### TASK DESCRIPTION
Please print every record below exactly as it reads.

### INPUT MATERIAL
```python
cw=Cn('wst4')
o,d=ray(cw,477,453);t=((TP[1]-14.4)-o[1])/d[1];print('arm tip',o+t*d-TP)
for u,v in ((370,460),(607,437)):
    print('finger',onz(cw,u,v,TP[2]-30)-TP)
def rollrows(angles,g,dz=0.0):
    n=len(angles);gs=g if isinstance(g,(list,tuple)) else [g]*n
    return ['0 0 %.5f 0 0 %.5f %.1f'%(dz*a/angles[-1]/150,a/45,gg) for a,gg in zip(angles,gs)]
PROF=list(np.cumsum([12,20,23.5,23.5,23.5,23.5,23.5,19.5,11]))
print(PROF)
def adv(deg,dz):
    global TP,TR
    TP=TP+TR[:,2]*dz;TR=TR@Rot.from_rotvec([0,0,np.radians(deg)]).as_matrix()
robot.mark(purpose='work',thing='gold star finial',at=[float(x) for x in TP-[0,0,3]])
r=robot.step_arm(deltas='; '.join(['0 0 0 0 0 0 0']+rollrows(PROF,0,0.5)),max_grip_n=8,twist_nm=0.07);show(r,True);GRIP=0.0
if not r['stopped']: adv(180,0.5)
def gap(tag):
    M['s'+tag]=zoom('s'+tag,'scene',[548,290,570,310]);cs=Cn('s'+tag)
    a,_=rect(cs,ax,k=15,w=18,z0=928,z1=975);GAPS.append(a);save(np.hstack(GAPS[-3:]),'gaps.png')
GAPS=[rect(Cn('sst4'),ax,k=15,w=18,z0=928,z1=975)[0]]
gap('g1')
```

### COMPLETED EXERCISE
```python
cw=Cn('wst4')
o,d=ray(cw,477,453);t=((TP[1]-14.4)-o[1])/d[1];print('arm tip',o+t*d-TP)
for u,v in ((370,460),(607,437)):
    print('finger',onz(cw,u,v,TP[2]-30)-TP)
def rollrows(angles,g,dz=0.0):
    n=len(angles);gs=g if isinstance(g,(list,tuple)) else [g]*n
    return ['0 0 %.5f 0 0 %.5f %.1f'%(dz*a/angles[-1]/150,a/45,gg) for a,gg in zip(angles,gs)]
PROF=list(np.cumsum([12,20,23.5,23.5,23.5,23.5,23.5,19.5,11]))
print(PROF)
def adv(deg,dz):
    global TP,TR
    TP=TP+TR[:,2]*dz;TR=TR@Rot.from_rotvec([0,0,np.radians(deg)]).as_matrix()
robot.mark(purpose='work',thing='gold star finial',at=[float(x) for x in TP-[0,0,3]])
r=robot.step_arm(deltas='; '.join(['0 0 0 0 0 0 0']+rollrows(PROF,0,0.5)),max_grip_n=8,twist_nm=0.07);show(r,True);GRIP=0.0
if not r['stopped']: adv(180,0.5)
def gap(tag):
    M['s'+tag]=zoom('s'+tag,'scene',[548,290,570,310]);cs=Cn('s'+tag)
    a,_=rect(cs,ax,k=15,w=18,z0=928,z1=975);GAPS.append(a);save(np.hstack(GAPS[-3:]),'gaps.png')
GAPS=[rect(Cn('sst4'),ax,k=15,w=18,z0=928,z1=975)[0]]
gap('g1')
```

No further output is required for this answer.